This week has started with some gains on the markets as investors welcomed fresh moves to deal with the worldwide financial crisis.
Investors were helped by news the US government wanted to put in place its $700bn bank bail-out quickly.
This followed fresh moves by European governments to inject extra cash into their own banks.
BBC News readers from around the world share their personal experiences of the financial crisis.
KENJI GRACIA, PHOTO DEVELOPER, TIJUANA, MEXICO
As a border city, Tijuana makes a considerable amount of its trade in U.S. currency, and most of the goods prices are based on it, which increases the prices of many of the products we sell in our photo developing laboratory.
Our most expensive consumables are those we use for medium-format printing like inks, maintenance tanks and 24-inch paper rolls.
I bought many U.S. dollars back at June so I could prepare ahead for any unpredictable economical shock that would happen.
Most profits we made after June were in Mexican Pesos, and now I have to either pool-in the shop's gains to buy more dollars for our monthly consumables, or wait until the dollar lowers its price.
In any case we are at loss, and our customers cannot afford another increase in prices. My father and I are predicting that many shops that are not prepared or that are not up to the financial crisis will close very soon, either this month or January 2009, since many commercial spaces are priced in dollars, and that just adds up to the monthly economic pushovers. If you cannot deal with them, they will trample you all over.
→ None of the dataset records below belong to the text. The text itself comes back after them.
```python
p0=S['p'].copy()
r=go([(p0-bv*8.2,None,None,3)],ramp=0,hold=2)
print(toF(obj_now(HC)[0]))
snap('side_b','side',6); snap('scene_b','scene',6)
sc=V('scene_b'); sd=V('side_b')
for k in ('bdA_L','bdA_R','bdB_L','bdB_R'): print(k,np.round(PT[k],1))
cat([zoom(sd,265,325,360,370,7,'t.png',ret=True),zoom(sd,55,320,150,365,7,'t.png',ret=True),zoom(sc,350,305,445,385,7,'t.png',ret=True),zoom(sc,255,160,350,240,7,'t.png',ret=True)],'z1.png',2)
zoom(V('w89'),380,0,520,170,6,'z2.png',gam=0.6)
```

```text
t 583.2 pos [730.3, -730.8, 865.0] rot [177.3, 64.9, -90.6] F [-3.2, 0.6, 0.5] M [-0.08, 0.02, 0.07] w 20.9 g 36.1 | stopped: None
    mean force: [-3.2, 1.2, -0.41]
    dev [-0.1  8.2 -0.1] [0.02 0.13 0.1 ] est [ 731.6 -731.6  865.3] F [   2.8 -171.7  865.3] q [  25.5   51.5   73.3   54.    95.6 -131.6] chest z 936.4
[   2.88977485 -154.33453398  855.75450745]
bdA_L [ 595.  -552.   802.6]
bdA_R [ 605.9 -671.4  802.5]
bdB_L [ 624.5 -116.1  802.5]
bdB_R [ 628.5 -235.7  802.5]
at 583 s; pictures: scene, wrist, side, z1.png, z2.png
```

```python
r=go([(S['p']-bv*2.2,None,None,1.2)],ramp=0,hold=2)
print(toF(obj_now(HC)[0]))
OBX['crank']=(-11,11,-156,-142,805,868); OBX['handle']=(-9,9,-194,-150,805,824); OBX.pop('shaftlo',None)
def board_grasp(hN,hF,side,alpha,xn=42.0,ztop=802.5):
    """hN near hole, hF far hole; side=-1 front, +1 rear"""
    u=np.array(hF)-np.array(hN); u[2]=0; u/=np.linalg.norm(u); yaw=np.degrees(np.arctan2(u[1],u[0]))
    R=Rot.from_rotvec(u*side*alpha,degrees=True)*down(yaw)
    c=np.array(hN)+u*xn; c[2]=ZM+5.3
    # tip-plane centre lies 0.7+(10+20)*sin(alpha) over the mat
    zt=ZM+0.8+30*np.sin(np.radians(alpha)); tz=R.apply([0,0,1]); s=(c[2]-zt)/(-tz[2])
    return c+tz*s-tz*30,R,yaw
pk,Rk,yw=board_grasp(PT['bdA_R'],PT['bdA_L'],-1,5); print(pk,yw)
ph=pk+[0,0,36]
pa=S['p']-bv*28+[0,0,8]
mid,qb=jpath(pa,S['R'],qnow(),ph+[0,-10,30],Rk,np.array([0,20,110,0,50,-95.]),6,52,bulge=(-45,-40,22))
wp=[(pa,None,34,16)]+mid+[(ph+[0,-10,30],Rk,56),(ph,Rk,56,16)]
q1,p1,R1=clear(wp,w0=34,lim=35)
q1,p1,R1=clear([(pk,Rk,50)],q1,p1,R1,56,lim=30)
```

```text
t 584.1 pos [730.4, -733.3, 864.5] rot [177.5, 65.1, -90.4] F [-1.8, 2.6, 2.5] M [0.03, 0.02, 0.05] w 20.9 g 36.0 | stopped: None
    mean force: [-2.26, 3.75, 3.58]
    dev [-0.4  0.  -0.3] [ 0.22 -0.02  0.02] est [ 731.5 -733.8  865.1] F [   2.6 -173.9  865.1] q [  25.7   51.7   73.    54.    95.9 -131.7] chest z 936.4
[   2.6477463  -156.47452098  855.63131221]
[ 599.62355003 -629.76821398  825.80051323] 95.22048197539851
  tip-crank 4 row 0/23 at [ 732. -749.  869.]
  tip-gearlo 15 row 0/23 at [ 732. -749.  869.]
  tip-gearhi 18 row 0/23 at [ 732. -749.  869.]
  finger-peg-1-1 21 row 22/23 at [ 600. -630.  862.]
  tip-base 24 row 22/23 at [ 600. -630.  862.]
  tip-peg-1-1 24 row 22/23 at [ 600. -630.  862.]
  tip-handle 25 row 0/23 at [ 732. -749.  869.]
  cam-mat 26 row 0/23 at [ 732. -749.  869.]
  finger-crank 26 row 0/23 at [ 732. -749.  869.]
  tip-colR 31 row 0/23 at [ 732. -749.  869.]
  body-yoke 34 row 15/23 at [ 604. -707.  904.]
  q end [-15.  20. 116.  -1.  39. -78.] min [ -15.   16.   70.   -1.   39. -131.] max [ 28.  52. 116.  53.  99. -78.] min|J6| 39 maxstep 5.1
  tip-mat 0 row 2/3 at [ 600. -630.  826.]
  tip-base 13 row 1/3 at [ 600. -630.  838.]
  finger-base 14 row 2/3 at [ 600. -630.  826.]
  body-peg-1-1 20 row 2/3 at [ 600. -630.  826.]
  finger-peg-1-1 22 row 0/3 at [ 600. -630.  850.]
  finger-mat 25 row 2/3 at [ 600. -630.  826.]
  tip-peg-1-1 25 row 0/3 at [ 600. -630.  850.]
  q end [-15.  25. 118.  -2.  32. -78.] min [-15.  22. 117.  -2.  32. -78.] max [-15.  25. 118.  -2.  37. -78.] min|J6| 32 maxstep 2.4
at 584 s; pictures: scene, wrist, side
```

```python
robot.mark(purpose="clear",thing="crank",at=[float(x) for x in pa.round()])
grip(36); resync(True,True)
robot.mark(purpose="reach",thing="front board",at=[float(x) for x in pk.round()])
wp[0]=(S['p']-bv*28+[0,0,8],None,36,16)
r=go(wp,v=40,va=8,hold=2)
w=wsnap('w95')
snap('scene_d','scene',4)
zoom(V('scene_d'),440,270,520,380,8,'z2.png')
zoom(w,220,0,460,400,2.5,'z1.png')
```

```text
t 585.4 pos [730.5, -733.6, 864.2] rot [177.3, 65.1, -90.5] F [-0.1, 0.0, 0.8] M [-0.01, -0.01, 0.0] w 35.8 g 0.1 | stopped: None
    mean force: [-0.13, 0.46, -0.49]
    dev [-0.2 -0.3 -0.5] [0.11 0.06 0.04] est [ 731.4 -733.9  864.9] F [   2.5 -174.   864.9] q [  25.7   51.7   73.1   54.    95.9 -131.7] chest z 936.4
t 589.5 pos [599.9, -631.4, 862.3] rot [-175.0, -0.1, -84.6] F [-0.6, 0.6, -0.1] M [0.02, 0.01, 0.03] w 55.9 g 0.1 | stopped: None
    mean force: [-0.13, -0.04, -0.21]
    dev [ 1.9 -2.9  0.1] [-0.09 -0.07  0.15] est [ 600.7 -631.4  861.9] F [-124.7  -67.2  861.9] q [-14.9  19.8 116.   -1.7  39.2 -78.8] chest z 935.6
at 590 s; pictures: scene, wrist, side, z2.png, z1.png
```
In Mexico we have this curious (if not worldwide common) practice that, whenever the dollar increases its price, many stores increase their prices at well, and when it goes back to lower exchange rates, the high prices remain.
So we either stick up to that or we rather go cross the border and purchase our goods at the U.S. where, even if the dollar lowers or rises, prices remain unchanged.
For now, we all must brace up for the next session of coughs, sneezes and fevers from the U.S. finances that will rattle the world economy.
ANDREY KROUPNIK, ANALYST AT INVESTMENT BANK, MOSCOW
All flows of money have simply dried up. Businesses simply don't want to lend to each other.
The Russian stock market has also been closed more than once after substantial losses.
But it is almost surreal – when you step out of the office ordinary people haven't really been affected yet.
Also, the media hasn't analysed the crisis in details. This is probably a good thing as any greater media coverage of the story could lead to panic and a run on the banks.
Outside the office there is a crane that has not moved for five days as construction feels the impact of the crisis.
MIKE MAZOWIECKI, BUSINESS OWNER, WARSAW, POLAND
My electric cable business is directly affected as 70% of production is exported, of which 80% goes to the EU.
Ever since we joined the EU we have seen 10% growth each year. This growth has now ground to a halt and we have had to cut back on investment in the company.
We haven't seen a run on the banks - banks here are far more conservative about how they lend money.
In some ways Poland hasn't been as badly affected as other countries. We haven't seen a run on the banks. Banks here are far more conservative about how they lend money. But big developers are starting to feel the impact.
This economic problem has not come from the real economy. The problem has come from the so-called investment banks which are now too big to be let to fail – unlike small businesses.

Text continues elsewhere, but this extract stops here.